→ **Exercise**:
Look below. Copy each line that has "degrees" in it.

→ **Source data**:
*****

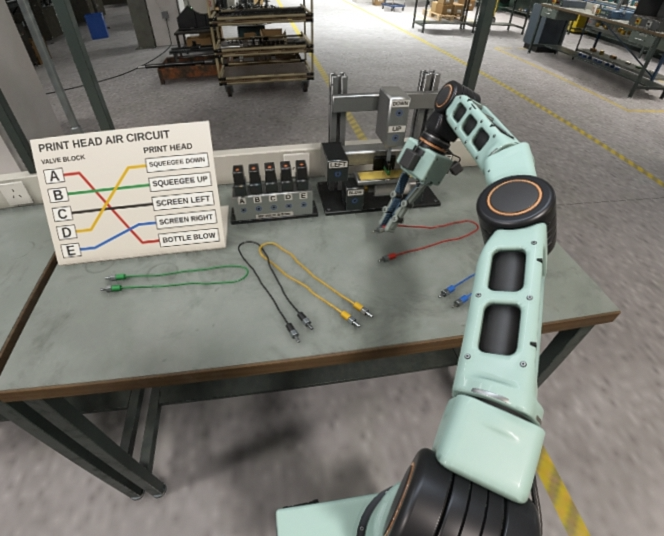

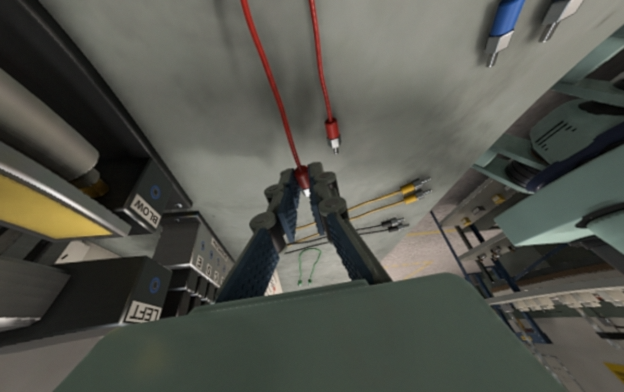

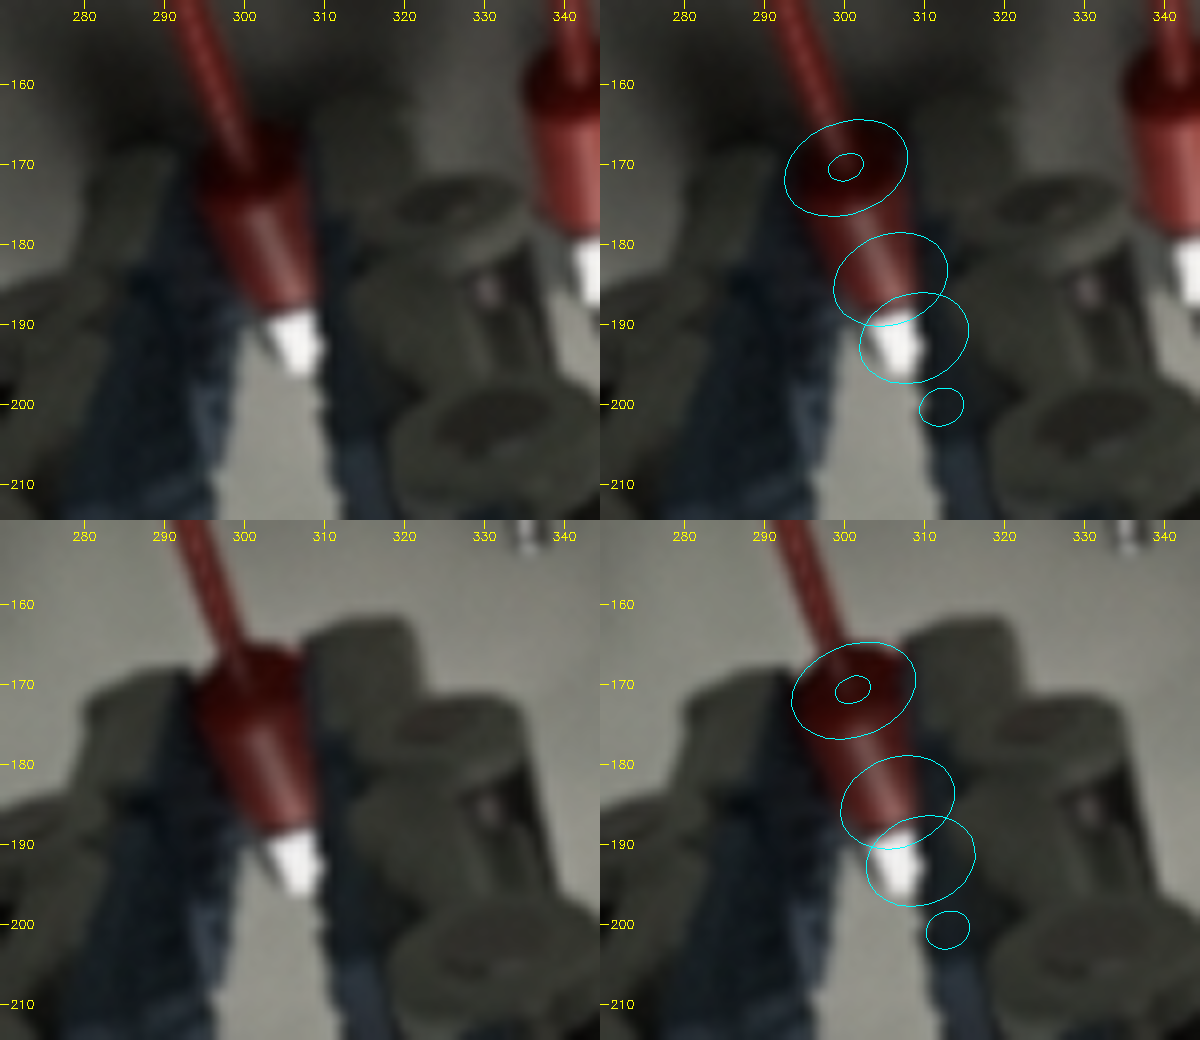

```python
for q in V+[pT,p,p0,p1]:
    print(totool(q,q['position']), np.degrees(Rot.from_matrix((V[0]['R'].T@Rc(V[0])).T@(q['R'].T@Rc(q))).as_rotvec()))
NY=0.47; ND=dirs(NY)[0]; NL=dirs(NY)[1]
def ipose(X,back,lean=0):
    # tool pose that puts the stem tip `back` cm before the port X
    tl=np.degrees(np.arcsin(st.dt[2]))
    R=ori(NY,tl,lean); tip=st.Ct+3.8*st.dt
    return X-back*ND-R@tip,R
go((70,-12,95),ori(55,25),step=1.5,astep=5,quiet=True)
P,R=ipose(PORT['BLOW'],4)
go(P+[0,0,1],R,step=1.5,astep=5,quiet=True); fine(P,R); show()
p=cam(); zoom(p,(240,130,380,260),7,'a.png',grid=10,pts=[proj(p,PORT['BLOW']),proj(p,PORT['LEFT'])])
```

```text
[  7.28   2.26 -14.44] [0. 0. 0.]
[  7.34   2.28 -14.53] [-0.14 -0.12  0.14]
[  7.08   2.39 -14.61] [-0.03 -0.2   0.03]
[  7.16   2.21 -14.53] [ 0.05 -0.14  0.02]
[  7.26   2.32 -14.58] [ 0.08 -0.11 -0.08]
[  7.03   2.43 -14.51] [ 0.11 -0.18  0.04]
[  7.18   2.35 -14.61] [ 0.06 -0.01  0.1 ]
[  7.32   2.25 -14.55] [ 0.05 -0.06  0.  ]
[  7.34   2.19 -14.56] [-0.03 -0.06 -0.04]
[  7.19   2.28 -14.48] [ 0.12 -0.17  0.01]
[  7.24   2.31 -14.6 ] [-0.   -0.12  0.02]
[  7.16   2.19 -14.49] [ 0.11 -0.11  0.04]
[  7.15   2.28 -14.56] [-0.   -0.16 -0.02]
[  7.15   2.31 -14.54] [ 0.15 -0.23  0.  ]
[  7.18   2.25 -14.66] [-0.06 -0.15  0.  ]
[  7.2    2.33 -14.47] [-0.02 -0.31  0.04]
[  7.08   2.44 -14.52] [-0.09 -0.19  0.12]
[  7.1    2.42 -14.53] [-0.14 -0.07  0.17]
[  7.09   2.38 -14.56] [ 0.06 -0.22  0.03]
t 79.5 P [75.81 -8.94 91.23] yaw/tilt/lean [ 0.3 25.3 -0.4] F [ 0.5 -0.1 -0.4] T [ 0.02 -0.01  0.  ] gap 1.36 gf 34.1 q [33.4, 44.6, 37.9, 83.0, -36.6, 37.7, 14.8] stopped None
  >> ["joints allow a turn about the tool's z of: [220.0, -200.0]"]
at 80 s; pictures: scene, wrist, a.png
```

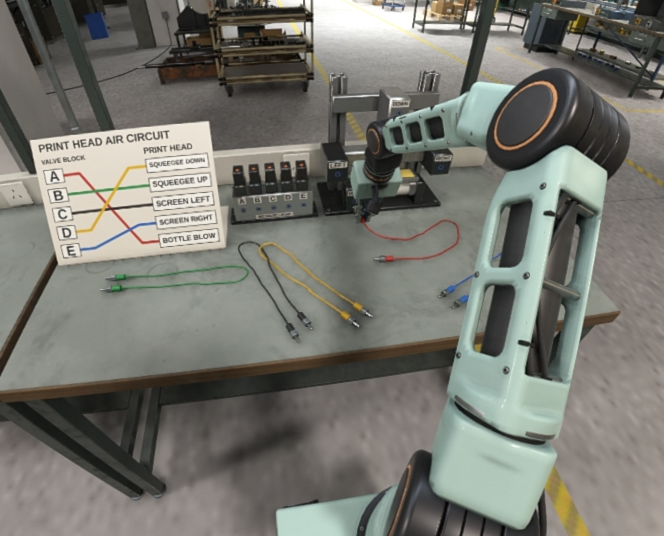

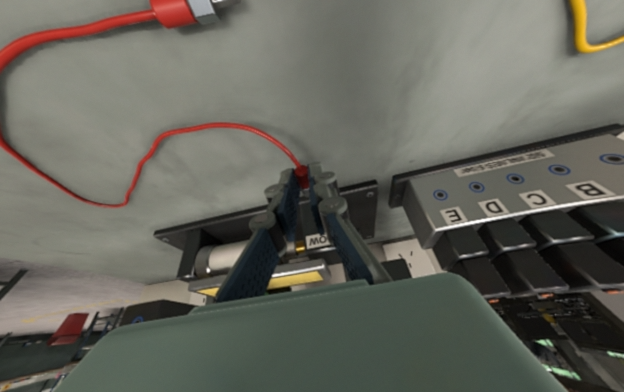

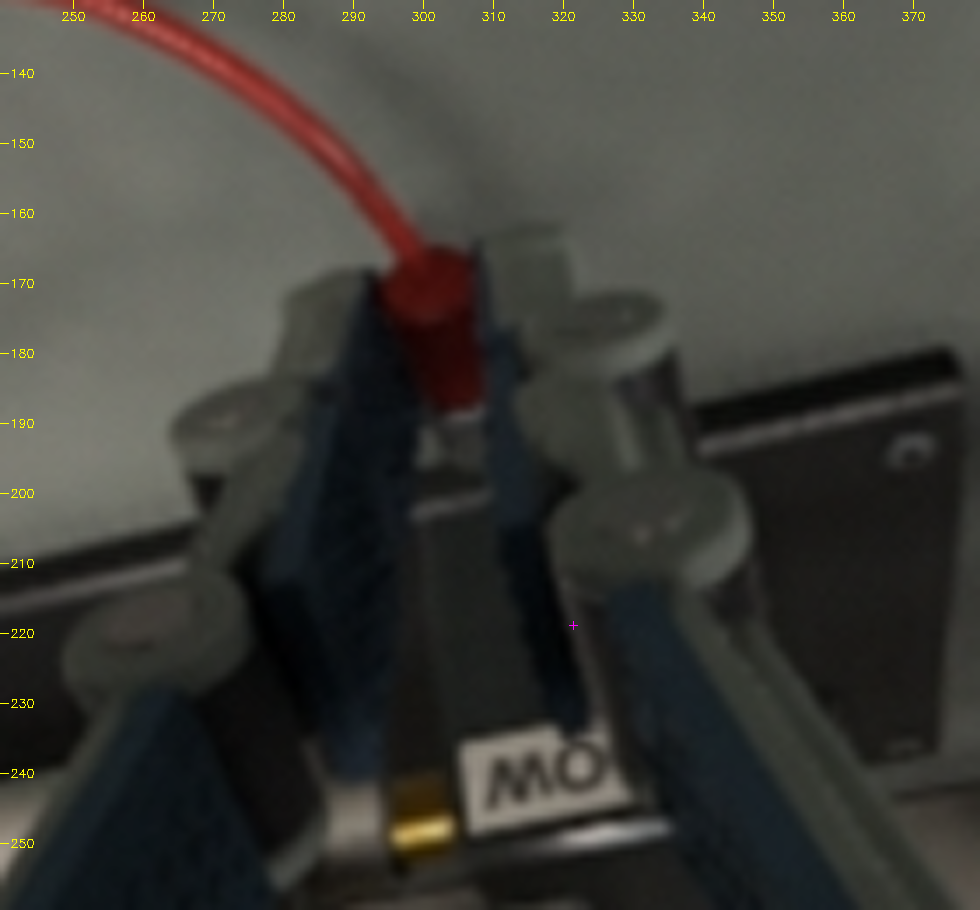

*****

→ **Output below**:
    print(totool(q,q['position']), np.degrees(Rot.from_matrix((V[0]['R'].T@Rc(V[0])).T@(q['R'].T@Rc(q))).as_rotvec()))
    tl=np.degrees(np.arcsin(st.dt[2]))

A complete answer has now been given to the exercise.